Por esos años, la participación masiva y solidaria de los tranviarios en las jornadas de luchas populares era esencial. La UTA garantizaba los llamados “paros activos”, que comenzaban a las 11 de la mañana, trasladando a los trabajadores a sus lugares de trabajo, que sin transporte se quedaban en sus casas, como indicaba el manual de los “paros materos”, preferidos por los burócratas. Es importante señalar que, a diferencia de lo que ocurre en la actualidad, aquel gremio, sin dejar de lado sus planteos sectoriales, anteponía las consignas generales del movimiento obrero a sus propios intereses, y actuaba en consecuencia.
Las quiebras empresarias fueron moneda corriente a lo largo de la historia. En un país inestable como la Argentina, uno de los rubros que sufrió con mayor intensidad las marchas y contramarchas en materia de regulaciones fue justamente el transporte de pasajeros. Tras una etapa de bonanza y relativa estabilidad, que tuvo su pico a comienzos de los ’90, comenzó una declinación que persiste hasta hoy, quedando varias empresas en el camino y muchos trabajadores en la calle.
Desde entonces, en Córdoba el sistema sufre una progresiva regresión, como los glaciares en el mundo. Durante los últimos veinte años, viene perdiendo usuarios al punto de que del millón de boletos diarios que llegó a cortar, hoy se expende menos de la mitad. El público fue abandonando el uso del transporte público y recurriendo a la vez a medios alternativos. Esa tendencia negativa no es neutra, por cierto, sino que genera daños colaterales por cuanto quienes no utilizan el transporte público se movilizan en vehículos particulares, ya sea automotores o motocicletas, con la consiguiente carga de congestión vehicular, accidentes y contaminación ambiental.
En ese contexto declinante, el clásico de los últimos diez años se planteó alrededor de pujas sectoriales que soslayan el interés de los pasajeros. Por un lado, los empresarios defendiendo con uñas y dientes su rentabilidad, sin importarles que las sucesivas subas del precio del boleto les haga perder clientela. Y, por el otro, el gremio, empeñado en conservar salarios más altos que el promedio y el plus consagrado en el convenio cordobés.
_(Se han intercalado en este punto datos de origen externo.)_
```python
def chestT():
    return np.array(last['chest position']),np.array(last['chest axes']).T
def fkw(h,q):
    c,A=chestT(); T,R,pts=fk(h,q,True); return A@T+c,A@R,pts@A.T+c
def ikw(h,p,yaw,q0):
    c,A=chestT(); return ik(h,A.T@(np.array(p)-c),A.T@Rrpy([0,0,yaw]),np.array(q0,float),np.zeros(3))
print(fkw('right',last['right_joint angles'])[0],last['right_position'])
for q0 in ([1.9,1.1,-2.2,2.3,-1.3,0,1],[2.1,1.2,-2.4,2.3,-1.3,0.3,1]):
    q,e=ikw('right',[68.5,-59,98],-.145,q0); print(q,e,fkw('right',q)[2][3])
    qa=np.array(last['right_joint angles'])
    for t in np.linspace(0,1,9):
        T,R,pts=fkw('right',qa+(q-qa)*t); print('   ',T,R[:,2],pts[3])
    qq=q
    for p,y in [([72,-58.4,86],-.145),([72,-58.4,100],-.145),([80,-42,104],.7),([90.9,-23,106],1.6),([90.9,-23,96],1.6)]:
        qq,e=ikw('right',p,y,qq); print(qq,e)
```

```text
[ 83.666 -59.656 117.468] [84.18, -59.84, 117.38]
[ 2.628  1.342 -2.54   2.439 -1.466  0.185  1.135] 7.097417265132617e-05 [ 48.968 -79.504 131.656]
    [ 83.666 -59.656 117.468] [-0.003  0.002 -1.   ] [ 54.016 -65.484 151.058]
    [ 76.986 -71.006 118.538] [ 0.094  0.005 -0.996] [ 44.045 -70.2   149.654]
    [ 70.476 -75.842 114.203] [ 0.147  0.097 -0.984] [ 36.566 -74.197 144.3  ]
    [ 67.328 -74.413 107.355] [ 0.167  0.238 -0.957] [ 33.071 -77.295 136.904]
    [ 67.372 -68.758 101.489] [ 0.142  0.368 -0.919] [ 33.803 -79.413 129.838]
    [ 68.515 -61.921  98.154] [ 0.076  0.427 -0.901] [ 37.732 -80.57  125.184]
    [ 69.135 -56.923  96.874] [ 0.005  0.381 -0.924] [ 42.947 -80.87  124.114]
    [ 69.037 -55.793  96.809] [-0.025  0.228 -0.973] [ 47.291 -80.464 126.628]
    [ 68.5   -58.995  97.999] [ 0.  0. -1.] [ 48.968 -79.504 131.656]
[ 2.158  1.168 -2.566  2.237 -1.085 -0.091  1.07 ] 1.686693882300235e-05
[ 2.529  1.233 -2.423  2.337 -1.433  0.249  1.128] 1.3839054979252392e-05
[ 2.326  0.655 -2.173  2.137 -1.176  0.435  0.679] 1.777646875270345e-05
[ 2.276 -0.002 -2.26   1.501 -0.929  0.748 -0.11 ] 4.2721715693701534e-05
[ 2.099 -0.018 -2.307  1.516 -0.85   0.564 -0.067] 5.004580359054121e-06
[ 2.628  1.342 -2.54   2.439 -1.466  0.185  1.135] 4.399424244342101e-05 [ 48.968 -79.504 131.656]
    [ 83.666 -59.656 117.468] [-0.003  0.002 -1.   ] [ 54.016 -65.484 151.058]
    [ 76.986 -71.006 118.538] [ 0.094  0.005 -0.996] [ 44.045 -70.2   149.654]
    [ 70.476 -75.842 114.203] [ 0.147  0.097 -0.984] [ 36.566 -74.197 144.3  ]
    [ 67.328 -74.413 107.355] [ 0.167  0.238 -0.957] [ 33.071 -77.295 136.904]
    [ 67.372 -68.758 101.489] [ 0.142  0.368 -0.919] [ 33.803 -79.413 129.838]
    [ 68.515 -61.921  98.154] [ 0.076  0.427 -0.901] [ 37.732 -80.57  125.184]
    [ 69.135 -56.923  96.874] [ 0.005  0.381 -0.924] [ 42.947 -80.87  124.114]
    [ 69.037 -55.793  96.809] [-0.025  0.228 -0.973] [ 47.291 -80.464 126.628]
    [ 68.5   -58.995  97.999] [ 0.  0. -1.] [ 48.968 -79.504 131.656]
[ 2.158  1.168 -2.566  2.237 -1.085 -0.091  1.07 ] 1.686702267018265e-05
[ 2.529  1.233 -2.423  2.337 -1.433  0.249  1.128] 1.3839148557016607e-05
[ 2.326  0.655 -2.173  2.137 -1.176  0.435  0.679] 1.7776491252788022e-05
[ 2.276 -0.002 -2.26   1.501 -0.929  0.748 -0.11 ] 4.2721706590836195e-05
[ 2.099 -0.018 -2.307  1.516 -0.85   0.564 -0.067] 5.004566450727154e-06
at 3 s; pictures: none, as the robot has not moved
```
La virulencia alcanzada durante los paros prolongados de los últimos tiempos derivó en una controversia jurídica acerca del carácter esencial del servicio de transporte y de la posibilidad de establecer límites a la acción gremial, una polémica que sigue abierta.
El Municipio, que es el poder concedente y regulador de este servicio público, no logró encarrilar los conflictos ni resolvió los problemas estructurales de la actividad y, en cambio, por acción u omisión, contribuyó a profundizarlos, una realidad que persiste hasta hoy.
Es cierto que la ciudad de Córdoba ofrece complejidades específicas para el buen funcionamiento de un sistema público de transporte: un ejido municipal extenso, barrios distantes entre sí, barreras naturales como el río que atraviesa la ciudad, escasas avenidas y calles estrechas, subidas y bajadas. A esas limitaciones debe sumarse la inexistencia de un medio masivo de transporte alternativo al automotor, como un subterráneo, monorriel o ferrourbano, como existe en otras ciudades del mundo.
Sin embargo, nada de eso es suficientes para explicar el fracaso que condena a los cordobeses a pagar el boleto más caro de la Argentina y recibir a cambio posiblemente el peor servicio del país.